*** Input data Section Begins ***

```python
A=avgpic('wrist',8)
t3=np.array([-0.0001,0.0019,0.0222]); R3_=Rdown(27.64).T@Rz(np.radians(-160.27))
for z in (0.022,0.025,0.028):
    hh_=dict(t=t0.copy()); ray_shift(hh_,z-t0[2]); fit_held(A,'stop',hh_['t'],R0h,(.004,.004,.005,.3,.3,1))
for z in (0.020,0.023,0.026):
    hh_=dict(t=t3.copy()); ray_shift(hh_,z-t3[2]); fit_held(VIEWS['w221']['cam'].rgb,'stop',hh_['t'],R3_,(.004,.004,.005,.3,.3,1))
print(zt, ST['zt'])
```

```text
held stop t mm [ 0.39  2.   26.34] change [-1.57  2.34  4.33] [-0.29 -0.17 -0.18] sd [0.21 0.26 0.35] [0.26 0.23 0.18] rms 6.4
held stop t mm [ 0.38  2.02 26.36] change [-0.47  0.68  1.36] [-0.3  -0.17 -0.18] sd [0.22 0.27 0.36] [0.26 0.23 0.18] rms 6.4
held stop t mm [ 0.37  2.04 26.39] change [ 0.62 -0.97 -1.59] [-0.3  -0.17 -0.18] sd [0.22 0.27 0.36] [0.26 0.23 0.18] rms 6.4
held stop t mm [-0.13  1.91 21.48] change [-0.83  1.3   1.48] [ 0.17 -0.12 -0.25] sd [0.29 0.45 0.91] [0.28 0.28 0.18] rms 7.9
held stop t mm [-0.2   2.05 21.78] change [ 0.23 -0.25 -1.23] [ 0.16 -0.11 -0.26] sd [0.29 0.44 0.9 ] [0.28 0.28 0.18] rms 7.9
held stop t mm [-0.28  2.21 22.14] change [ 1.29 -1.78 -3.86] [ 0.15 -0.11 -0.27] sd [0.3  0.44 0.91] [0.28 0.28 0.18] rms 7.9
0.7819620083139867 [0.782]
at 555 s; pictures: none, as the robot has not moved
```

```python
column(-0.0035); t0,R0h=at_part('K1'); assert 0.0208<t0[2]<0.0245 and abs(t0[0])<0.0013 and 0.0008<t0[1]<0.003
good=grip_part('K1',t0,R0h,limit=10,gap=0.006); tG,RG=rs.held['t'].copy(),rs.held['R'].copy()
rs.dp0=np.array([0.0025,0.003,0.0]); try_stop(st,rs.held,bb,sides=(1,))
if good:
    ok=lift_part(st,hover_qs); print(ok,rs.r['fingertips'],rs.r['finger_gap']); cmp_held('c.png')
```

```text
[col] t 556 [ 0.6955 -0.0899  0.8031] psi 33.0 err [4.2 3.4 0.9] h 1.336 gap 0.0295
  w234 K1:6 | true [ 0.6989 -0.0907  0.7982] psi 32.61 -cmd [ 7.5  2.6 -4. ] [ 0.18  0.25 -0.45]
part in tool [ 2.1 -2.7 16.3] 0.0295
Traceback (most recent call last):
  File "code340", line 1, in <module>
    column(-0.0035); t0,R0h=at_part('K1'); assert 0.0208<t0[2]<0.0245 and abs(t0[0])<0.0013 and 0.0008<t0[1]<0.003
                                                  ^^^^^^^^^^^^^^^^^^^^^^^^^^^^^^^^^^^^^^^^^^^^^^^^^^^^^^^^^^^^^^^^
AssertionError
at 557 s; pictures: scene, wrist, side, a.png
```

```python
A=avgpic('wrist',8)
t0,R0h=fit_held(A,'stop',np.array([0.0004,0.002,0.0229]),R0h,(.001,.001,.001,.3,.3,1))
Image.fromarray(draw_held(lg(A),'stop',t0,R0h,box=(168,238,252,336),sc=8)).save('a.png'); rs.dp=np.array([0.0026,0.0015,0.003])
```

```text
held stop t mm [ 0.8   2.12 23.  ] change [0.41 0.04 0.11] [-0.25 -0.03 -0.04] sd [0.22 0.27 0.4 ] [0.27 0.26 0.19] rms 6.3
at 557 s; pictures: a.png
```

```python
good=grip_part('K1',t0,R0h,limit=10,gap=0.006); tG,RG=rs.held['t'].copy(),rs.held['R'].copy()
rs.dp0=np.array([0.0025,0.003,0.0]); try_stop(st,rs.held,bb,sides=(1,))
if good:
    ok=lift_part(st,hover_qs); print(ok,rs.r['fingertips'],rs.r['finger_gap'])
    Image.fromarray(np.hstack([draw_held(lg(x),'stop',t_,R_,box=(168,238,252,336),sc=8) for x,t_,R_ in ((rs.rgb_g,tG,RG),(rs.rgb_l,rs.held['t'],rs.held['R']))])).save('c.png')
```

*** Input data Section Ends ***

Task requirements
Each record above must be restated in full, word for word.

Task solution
```python
A=avgpic('wrist',8)
t3=np.array([-0.0001,0.0019,0.0222]); R3_=Rdown(27.64).T@Rz(np.radians(-160.27))
for z in (0.022,0.025,0.028):
    hh_=dict(t=t0.copy()); ray_shift(hh_,z-t0[2]); fit_held(A,'stop',hh_['t'],R0h,(.004,.004,.005,.3,.3,1))
for z in (0.020,0.023,0.026):
    hh_=dict(t=t3.copy()); ray_shift(hh_,z-t3[2]); fit_held(VIEWS['w221']['cam'].rgb,'stop',hh_['t'],R3_,(.004,.004,.005,.3,.3,1))
print(zt, ST['zt'])
```

```text
held stop t mm [ 0.39  2.   26.34] change [-1.57  2.34  4.33] [-0.29 -0.17 -0.18] sd [0.21 0.26 0.35] [0.26 0.23 0.18] rms 6.4
held stop t mm [ 0.38  2.02 26.36] change [-0.47  0.68  1.36] [-0.3  -0.17 -0.18] sd [0.22 0.27 0.36] [0.26 0.23 0.18] rms 6.4
held stop t mm [ 0.37  2.04 26.39] change [ 0.62 -0.97 -1.59] [-0.3  -0.17 -0.18] sd [0.22 0.27 0.36] [0.26 0.23 0.18] rms 6.4
held stop t mm [-0.13  1.91 21.48] change [-0.83  1.3   1.48] [ 0.17 -0.12 -0.25] sd [0.29 0.45 0.91] [0.28 0.28 0.18] rms 7.9
held stop t mm [-0.2   2.05 21.78] change [ 0.23 -0.25 -1.23] [ 0.16 -0.11 -0.26] sd [0.29 0.44 0.9 ] [0.28 0.28 0.18] rms 7.9
held stop t mm [-0.28  2.21 22.14] change [ 1.29 -1.78 -3.86] [ 0.15 -0.11 -0.27] sd [0.3  0.44 0.91] [0.28 0.28 0.18] rms 7.9
0.7819620083139867 [0.782]
at 555 s; pictures: none, as the robot has not moved
```

```python
column(-0.0035); t0,R0h=at_part('K1'); assert 0.0208<t0[2]<0.0245 and abs(t0[0])<0.0013 and 0.0008<t0[1]<0.003
good=grip_part('K1',t0,R0h,limit=10,gap=0.006); tG,RG=rs.held['t'].copy(),rs.held['R'].copy()
rs.dp0=np.array([0.0025,0.003,0.0]); try_stop(st,rs.held,bb,sides=(1,))
if good:
    ok=lift_part(st,hover_qs); print(ok,rs.r['fingertips'],rs.r['finger_gap']); cmp_held('c.png')
```

```text
[col] t 556 [ 0.6955 -0.0899  0.8031] psi 33.0 err [4.2 3.4 0.9] h 1.336 gap 0.0295
  w234 K1:6 | true [ 0.6989 -0.0907  0.7982] psi 32.61 -cmd [ 7.5  2.6 -4. ] [ 0.18  0.25 -0.45]
part in tool [ 2.1 -2.7 16.3] 0.0295
Traceback (most recent call last):
  File "code340", line 1, in <module>
    column(-0.0035); t0,R0h=at_part('K1'); assert 0.0208<t0[2]<0.0245 and abs(t0[0])<0.0013 and 0.0008<t0[1]<0.003
                                                  ^^^^^^^^^^^^^^^^^^^^^^^^^^^^^^^^^^^^^^^^^^^^^^^^^^^^^^^^^^^^^^^^
AssertionError
at 557 s; pictures: scene, wrist, side, a.png
```

```python
A=avgpic('wrist',8)
t0,R0h=fit_held(A,'stop',np.array([0.0004,0.002,0.0229]),R0h,(.001,.001,.001,.3,.3,1))
Image.fromarray(draw_held(lg(A),'stop',t0,R0h,box=(168,238,252,336),sc=8)).save('a.png'); rs.dp=np.array([0.0026,0.0015,0.003])
```

```text
held stop t mm [ 0.8   2.12 23.  ] change [0.41 0.04 0.11] [-0.25 -0.03 -0.04] sd [0.22 0.27 0.4 ] [0.27 0.26 0.19] rms 6.3
at 557 s; pictures: a.png
```

```python
good=grip_part('K1',t0,R0h,limit=10,gap=0.006); tG,RG=rs.held['t'].copy(),rs.held['R'].copy()
rs.dp0=np.array([0.0025,0.003,0.0]); try_stop(st,rs.held,bb,sides=(1,))
if good:
    ok=lift_part(st,hover_qs); print(ok,rs.r['fingertips'],rs.r['finger_gap'])
    Image.fromarray(np.hstack([draw_held(lg(x),'stop',t_,R_,box=(168,238,252,336),sc=8) for x,t_,R_ in ((rs.rgb_g,tG,RG),(rs.rgb_l,rs.held['t'],rs.held['R']))])).save('c.png')
```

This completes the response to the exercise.